Il Chakra del Cuore – Significato e simbologia

Anahata Chakra è il quarto dei nostri sette centri energetici che nella cultura yogica sono detti chakra, ovvero delle ruote vorticanti di energia, ognuna delle quali vuole rappresentare delle determinate aree corporee alle quali sono correlate delle emozioni. I chakra sono collocati a varie altezze lungo un filo immaginario che percorre tutta la colonna vertebrale. Anahata, termine sanscrito che significa non colpito, è posizionato al centro del nostro petto e per questo motivo esso è soprannominato il chakra del cuore.
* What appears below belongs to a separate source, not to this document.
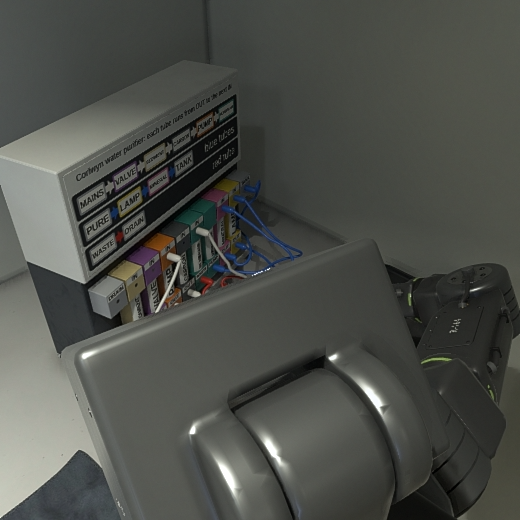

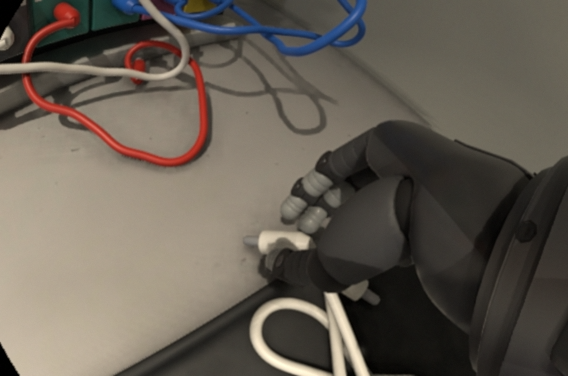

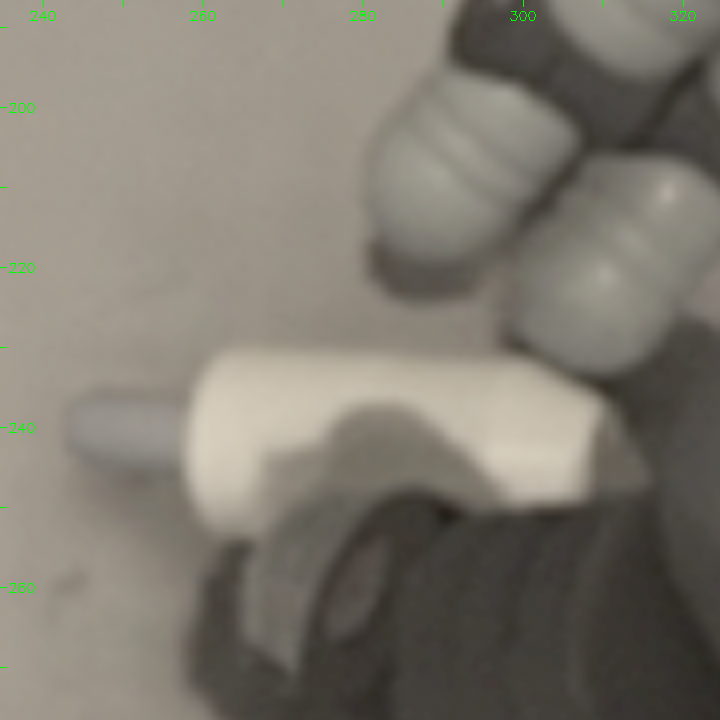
Il suo colore simbolico per la tradizione è il verde. Un cuore puro e distaccato è il cuore di chi segue il principio dello Yoga: yoga chitta vrtti nirodah, ovvero un cuore imperturbabile non si lascia scalfire dai turbamenti della mente, ma al contrario rimane privo dei veleni mentali che causano sofferenze come invidia, rabbia e gelosia. Distacco non significa non provare sentimenti o evitarli, ma osservarli serenamente senza attaccarsi ad essi e senza andare a rompere il proprio equilibrio emotivo.
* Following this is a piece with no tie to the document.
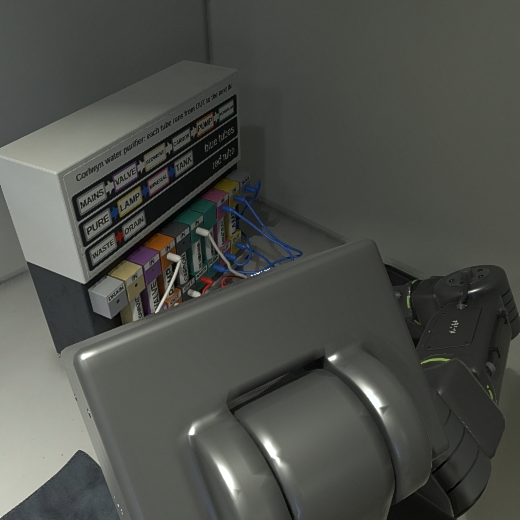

Un cuore limpido è quello di colui che è in grado di ascoltare nel profondo e non solo di sentire, di provare sentimenti elevati come compassione ed empatia nei confronti degli altri ma anche e soprattutto nei confronti di sé stesso. E’ capace di lasciarsi andare alla vita e aprirsi ad ogni sua possibilità e ad ogni esperienza. E’ in grado di comunicare con gli altri e di emanare un’energia amorevole e stabile dal proprio cuore, per poi relazionarsi al mondo esterno senza turbamenti o attaccamenti. Senza amore per sé stessi e soprattutto senza compassione per sé stessi non c’è Anahata. Compassione è saper accettare quello che si è in maniera totalitaria e questo significa volersi bene completamente, nella positività e nella negatività delle esperienze della vita. Questo non significa ignorare dei lati forti o non propriamente corretti del proprio carattere, oppure ignorare ciò che provoca fatica o dolore, ma la compassione permette, nel processo di volontà di miglioramento di sé, di non condannare i propri errori, le esperienze che hanno fatto soffrire, le scelte passate che poi si sono rivelate sbagliate o i pensieri martellanti nella mente che sabotano il proprio essere, facendo credere di non essere “abbastanza bravi”, “abbastanza belli”, “abbastanza all’altezza” o integrati nella vita. Il termine compassione nasce dall’etimologia con – passione ed è l’essere presente con i sensi fisici, essere completamente nel qui e ora per poter vivere e godere della vita senza essere costantemente proiettati in un passato e in un futuro che non esistono. Il passato è trascorso e non si può rivivere e allo stesso modo il futuro non si può predire ed è un puro frutto della nostra immaginazione che non è reale.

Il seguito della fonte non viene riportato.